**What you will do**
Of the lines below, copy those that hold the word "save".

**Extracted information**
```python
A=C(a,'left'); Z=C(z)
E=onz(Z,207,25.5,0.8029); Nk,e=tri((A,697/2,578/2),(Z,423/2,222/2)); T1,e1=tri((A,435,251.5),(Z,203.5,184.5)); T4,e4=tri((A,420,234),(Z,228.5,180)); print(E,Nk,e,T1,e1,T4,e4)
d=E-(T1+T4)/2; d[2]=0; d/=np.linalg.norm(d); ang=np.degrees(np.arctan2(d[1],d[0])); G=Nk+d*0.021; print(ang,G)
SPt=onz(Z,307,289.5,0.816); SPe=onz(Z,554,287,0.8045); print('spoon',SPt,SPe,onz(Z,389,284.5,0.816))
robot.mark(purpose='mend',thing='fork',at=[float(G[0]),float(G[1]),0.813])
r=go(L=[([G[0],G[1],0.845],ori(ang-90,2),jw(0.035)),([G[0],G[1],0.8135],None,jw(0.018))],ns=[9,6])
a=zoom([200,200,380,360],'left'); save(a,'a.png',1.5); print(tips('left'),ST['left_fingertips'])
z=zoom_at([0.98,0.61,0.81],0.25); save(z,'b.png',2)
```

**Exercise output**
a=zoom([200,200,380,360],'left'); save(a,'a.png',1.5); print(tips('left'),ST['left_fingertips'])
z=zoom_at([0.98,0.61,0.81],0.25); save(z,'b.png',2)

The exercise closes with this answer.